BCM-regularity of diagonal hypersurfaces and plus-pure thresholds in mixed characteristic

TL;DR

This paper introduces a new method for computing plus-pure thresholds in mixed characteristic, providing bounds, conditions for BCM-regularity, and classifying certain hypersurfaces.

Contribution

It develops a novel approach for plus-pure thresholds, establishes bounds, and classifies BCM-regular diagonal hypersurfaces in mixed characteristic.

Findings

Established lower bounds for plus-pure thresholds of diagonal hypersurfaces.

Provided necessary and sufficient conditions for BCM-regularity.

Classified BCM-regular diagonal hypersurfaces in mixed characteristic (0,2).

Abstract

We introduce a new method for computing plus-pure thresholds, a mixed-characteristic analogue of both log canonical thresholds and $F$-pure thresholds.
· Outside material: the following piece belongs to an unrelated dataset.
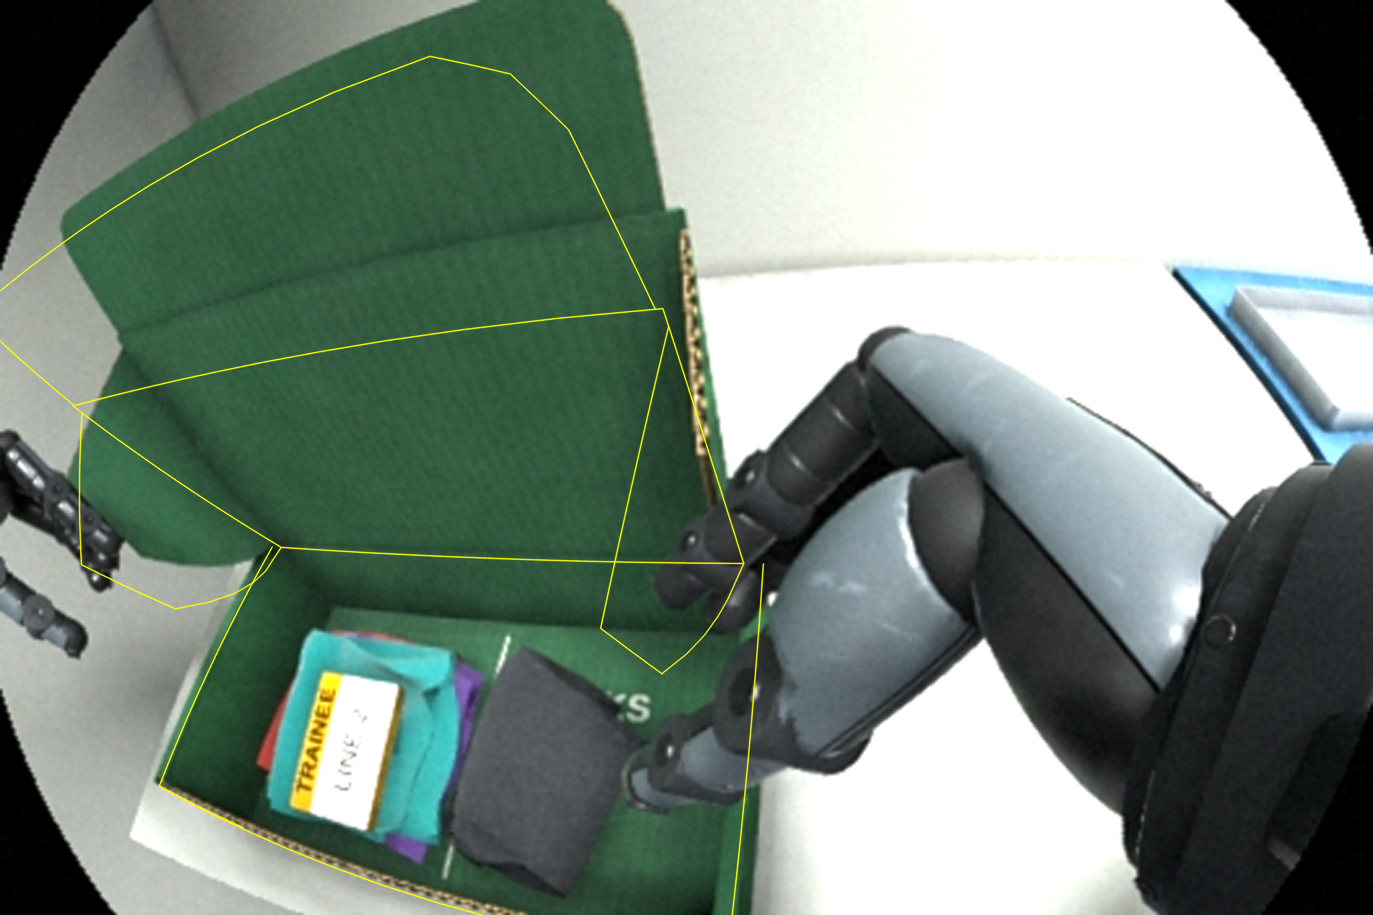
We obtain some necessary conditions and some sufficient conditions for BCM-regularity of Fermat-type hypersurfaces. We also establish lower bounds for plus-pure thresholds of diagonal hypersurfaces in mixed characteristic. Furthermore, we give bounds for plus-pure thresholds of hypersurfaces in mixed characteristic $(0,2)$ using splitting-order sequences, introduced by Yoshikawa. As an application, we classify BCM-regular diagonal hypersurfaces in mixed characteristic $(0,2)$.